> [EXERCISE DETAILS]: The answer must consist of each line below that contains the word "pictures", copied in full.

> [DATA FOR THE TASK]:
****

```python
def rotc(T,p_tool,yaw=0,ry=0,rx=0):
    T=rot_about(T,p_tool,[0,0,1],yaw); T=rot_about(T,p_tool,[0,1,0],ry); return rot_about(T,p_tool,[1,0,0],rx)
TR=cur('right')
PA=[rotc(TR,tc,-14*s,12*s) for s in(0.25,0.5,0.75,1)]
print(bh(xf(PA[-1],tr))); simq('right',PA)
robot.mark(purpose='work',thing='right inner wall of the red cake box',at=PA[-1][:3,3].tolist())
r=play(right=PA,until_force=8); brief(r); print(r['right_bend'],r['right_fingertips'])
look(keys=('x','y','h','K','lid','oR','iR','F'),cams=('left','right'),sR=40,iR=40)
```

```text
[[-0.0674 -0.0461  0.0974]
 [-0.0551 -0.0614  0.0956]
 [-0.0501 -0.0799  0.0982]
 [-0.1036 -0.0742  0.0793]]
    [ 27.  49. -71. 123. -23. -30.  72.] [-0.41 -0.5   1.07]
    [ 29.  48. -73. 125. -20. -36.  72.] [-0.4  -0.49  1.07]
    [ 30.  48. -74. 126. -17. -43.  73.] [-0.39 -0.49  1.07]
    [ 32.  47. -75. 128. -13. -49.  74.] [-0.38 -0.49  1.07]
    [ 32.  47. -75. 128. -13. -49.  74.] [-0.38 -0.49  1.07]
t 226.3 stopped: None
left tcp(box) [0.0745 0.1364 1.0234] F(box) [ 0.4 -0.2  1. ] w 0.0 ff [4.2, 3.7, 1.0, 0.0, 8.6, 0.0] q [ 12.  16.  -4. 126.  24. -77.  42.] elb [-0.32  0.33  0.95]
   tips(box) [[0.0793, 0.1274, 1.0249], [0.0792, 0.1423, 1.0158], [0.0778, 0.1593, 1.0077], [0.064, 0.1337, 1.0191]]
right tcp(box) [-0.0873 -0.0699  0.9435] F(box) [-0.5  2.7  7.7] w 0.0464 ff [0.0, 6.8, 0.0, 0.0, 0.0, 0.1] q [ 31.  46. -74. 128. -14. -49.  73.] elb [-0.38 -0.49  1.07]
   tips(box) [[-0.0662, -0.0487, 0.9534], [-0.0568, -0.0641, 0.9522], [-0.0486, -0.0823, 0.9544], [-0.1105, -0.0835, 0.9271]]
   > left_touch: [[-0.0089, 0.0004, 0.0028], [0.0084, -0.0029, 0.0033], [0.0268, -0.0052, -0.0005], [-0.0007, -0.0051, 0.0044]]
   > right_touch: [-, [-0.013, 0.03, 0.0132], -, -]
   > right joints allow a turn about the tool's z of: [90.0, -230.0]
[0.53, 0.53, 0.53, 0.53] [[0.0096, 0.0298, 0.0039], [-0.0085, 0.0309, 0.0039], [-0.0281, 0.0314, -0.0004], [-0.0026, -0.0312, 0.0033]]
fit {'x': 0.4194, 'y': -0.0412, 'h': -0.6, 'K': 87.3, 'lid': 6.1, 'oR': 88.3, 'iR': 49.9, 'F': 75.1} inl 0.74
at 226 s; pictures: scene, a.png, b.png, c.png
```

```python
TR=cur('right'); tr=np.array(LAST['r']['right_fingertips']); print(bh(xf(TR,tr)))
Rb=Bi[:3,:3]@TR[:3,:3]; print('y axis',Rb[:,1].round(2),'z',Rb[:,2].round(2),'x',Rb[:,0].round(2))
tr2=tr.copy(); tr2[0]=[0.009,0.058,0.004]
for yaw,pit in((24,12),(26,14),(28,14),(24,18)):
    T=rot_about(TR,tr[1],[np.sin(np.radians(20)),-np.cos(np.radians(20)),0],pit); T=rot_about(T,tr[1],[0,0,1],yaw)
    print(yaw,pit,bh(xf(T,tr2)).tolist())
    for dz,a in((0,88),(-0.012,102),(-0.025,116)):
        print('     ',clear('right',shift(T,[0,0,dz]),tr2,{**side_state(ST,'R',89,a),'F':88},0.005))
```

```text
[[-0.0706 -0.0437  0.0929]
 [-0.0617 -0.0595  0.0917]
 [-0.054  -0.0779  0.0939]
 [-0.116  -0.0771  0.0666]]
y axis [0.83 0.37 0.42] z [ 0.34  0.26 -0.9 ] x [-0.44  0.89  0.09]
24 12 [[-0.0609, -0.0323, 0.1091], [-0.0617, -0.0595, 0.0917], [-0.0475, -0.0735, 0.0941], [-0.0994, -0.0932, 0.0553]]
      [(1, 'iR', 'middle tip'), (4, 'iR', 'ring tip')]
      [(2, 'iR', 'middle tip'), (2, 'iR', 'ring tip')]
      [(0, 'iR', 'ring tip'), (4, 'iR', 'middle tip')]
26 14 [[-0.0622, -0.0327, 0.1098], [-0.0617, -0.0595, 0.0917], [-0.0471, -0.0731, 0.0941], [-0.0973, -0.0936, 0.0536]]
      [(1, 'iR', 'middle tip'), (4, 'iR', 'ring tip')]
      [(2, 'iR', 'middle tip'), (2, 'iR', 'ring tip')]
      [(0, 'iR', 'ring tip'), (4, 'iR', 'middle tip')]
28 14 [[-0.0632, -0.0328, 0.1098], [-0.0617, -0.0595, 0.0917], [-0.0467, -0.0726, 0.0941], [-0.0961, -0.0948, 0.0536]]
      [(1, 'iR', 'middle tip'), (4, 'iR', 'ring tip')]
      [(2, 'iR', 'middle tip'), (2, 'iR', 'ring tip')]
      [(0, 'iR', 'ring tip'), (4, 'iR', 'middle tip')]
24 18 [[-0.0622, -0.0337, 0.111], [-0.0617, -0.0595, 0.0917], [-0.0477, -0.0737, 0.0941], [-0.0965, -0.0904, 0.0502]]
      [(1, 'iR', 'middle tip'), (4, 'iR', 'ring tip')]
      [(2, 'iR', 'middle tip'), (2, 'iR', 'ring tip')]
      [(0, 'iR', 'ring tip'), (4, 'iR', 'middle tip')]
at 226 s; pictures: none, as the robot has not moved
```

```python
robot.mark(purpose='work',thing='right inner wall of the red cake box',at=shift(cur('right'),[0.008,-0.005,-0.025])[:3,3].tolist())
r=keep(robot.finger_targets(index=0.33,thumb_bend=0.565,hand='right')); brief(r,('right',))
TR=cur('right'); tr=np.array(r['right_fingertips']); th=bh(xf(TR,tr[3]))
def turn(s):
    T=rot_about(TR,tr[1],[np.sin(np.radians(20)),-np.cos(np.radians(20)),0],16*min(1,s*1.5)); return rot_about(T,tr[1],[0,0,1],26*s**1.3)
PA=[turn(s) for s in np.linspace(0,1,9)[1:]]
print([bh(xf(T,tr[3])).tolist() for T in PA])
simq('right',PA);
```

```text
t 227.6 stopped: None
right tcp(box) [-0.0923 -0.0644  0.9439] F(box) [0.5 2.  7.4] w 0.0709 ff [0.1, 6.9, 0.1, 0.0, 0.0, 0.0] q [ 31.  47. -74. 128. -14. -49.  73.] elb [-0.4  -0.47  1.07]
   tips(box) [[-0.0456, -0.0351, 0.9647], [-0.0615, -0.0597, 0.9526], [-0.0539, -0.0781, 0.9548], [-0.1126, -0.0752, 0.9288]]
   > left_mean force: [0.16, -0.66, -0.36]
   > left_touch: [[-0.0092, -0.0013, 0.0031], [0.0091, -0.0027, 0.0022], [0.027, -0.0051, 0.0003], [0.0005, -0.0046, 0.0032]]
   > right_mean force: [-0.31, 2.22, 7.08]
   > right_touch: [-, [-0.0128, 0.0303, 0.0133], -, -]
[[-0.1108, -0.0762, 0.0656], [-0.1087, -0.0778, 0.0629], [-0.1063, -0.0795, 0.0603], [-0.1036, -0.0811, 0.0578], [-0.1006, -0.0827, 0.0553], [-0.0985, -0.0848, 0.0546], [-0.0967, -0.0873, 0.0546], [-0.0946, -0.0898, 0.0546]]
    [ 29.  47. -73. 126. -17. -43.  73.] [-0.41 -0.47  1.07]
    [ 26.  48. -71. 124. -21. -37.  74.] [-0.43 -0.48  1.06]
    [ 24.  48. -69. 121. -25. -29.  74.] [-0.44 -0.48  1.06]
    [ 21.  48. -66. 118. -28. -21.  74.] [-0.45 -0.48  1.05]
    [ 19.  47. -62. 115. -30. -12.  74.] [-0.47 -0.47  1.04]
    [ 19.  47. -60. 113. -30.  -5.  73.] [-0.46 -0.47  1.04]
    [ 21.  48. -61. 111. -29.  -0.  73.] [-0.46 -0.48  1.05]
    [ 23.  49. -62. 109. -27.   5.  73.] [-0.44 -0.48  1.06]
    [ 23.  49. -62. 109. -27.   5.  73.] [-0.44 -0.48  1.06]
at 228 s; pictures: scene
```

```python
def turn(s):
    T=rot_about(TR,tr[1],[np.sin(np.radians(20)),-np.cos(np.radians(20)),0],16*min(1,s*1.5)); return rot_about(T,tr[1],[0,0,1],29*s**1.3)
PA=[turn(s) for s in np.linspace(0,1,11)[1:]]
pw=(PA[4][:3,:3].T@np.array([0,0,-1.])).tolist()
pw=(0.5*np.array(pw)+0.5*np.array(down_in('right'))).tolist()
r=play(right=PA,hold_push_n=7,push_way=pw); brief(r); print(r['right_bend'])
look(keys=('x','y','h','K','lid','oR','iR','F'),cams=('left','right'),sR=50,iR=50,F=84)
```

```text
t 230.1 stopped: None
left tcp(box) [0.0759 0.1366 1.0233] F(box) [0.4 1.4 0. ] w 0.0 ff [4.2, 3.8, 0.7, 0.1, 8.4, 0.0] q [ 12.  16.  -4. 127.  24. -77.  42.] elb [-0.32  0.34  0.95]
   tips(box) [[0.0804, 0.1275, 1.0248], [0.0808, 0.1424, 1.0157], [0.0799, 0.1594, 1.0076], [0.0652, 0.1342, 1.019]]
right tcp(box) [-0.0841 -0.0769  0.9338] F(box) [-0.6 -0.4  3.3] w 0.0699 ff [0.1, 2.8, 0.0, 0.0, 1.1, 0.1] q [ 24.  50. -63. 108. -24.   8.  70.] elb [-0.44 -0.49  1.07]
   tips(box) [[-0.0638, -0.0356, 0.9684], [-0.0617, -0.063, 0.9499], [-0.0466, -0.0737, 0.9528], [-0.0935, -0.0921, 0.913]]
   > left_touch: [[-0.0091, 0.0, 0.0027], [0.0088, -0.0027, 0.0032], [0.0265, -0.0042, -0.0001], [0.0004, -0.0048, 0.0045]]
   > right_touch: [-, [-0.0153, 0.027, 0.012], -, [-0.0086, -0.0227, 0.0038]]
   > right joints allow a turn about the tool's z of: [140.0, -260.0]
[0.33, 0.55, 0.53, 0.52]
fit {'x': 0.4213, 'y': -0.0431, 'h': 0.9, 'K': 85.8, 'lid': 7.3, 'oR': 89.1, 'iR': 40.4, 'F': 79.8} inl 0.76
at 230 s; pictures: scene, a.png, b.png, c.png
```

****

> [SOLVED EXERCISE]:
at 226 s; pictures: scene, a.png, b.png, c.png
at 226 s; pictures: none, as the robot has not moved
at 228 s; pictures: scene
at 230 s; pictures: scene, a.png, b.png, c.png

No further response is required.